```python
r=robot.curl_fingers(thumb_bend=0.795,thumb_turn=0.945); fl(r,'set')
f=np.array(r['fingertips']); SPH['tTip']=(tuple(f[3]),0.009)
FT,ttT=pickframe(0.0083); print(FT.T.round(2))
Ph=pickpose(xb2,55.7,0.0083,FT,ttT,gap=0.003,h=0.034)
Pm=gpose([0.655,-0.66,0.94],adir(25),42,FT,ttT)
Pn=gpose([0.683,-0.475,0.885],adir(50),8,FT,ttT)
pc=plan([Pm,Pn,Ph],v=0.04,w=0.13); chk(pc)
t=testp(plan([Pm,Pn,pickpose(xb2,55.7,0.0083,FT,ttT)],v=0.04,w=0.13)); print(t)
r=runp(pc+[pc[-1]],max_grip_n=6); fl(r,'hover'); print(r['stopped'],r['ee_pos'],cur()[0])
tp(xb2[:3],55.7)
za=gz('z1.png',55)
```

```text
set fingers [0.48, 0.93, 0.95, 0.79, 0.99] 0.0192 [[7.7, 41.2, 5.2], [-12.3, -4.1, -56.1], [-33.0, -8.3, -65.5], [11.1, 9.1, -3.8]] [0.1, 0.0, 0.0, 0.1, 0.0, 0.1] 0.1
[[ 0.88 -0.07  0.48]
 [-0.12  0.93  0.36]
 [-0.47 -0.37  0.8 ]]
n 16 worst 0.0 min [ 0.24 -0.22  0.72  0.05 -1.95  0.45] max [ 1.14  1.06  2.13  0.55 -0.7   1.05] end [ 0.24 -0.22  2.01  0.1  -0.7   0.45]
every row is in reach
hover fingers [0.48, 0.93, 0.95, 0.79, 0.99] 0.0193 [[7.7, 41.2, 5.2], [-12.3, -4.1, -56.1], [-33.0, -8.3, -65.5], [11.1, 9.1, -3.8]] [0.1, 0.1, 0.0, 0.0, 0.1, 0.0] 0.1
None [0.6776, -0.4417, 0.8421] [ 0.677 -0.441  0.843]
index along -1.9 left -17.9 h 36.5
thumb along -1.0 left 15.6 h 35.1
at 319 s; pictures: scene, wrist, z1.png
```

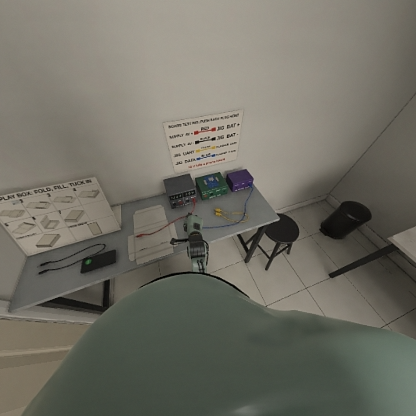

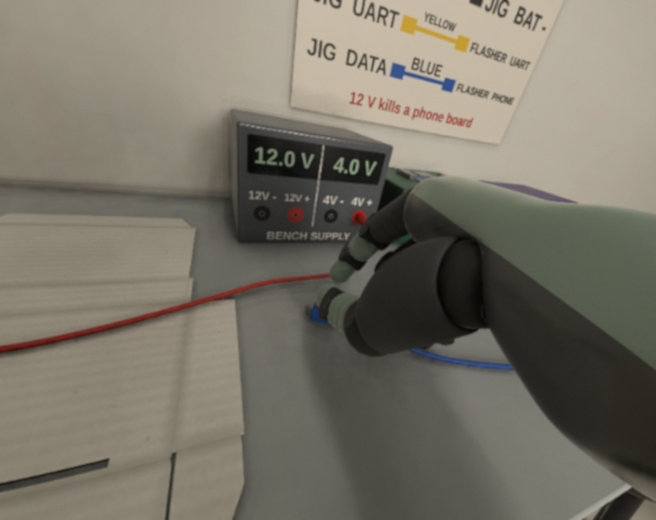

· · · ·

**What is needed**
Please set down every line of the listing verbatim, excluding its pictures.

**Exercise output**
```python
r=robot.curl_fingers(thumb_bend=0.795,thumb_turn=0.945); fl(r,'set')
f=np.array(r['fingertips']); SPH['tTip']=(tuple(f[3]),0.009)
FT,ttT=pickframe(0.0083); print(FT.T.round(2))
Ph=pickpose(xb2,55.7,0.0083,FT,ttT,gap=0.003,h=0.034)
Pm=gpose([0.655,-0.66,0.94],adir(25),42,FT,ttT)
Pn=gpose([0.683,-0.475,0.885],adir(50),8,FT,ttT)
pc=plan([Pm,Pn,Ph],v=0.04,w=0.13); chk(pc)
t=testp(plan([Pm,Pn,pickpose(xb2,55.7,0.0083,FT,ttT)],v=0.04,w=0.13)); print(t)
r=runp(pc+[pc[-1]],max_grip_n=6); fl(r,'hover'); print(r['stopped'],r['ee_pos'],cur()[0])
tp(xb2[:3],55.7)
za=gz('z1.png',55)
```

```text
set fingers [0.48, 0.93, 0.95, 0.79, 0.99] 0.0192 [[7.7, 41.2, 5.2], [-12.3, -4.1, -56.1], [-33.0, -8.3, -65.5], [11.1, 9.1, -3.8]] [0.1, 0.0, 0.0, 0.1, 0.0, 0.1] 0.1
[[ 0.88 -0.07  0.48]
 [-0.12  0.93  0.36]
 [-0.47 -0.37  0.8 ]]
n 16 worst 0.0 min [ 0.24 -0.22  0.72  0.05 -1.95  0.45] max [ 1.14  1.06  2.13  0.55 -0.7   1.05] end [ 0.24 -0.22  2.01  0.1  -0.7   0.45]
every row is in reach
hover fingers [0.48, 0.93, 0.95, 0.79, 0.99] 0.0193 [[7.7, 41.2, 5.2], [-12.3, -4.1, -56.1], [-33.0, -8.3, -65.5], [11.1, 9.1, -3.8]] [0.1, 0.1, 0.0, 0.0, 0.1, 0.0] 0.1
None [0.6776, -0.4417, 0.8421] [ 0.677 -0.441  0.843]
index along -1.9 left -17.9 h 36.5
thumb along -1.0 left 15.6 h 35.1
at 319 s; pictures: scene, wrist, z1.png
```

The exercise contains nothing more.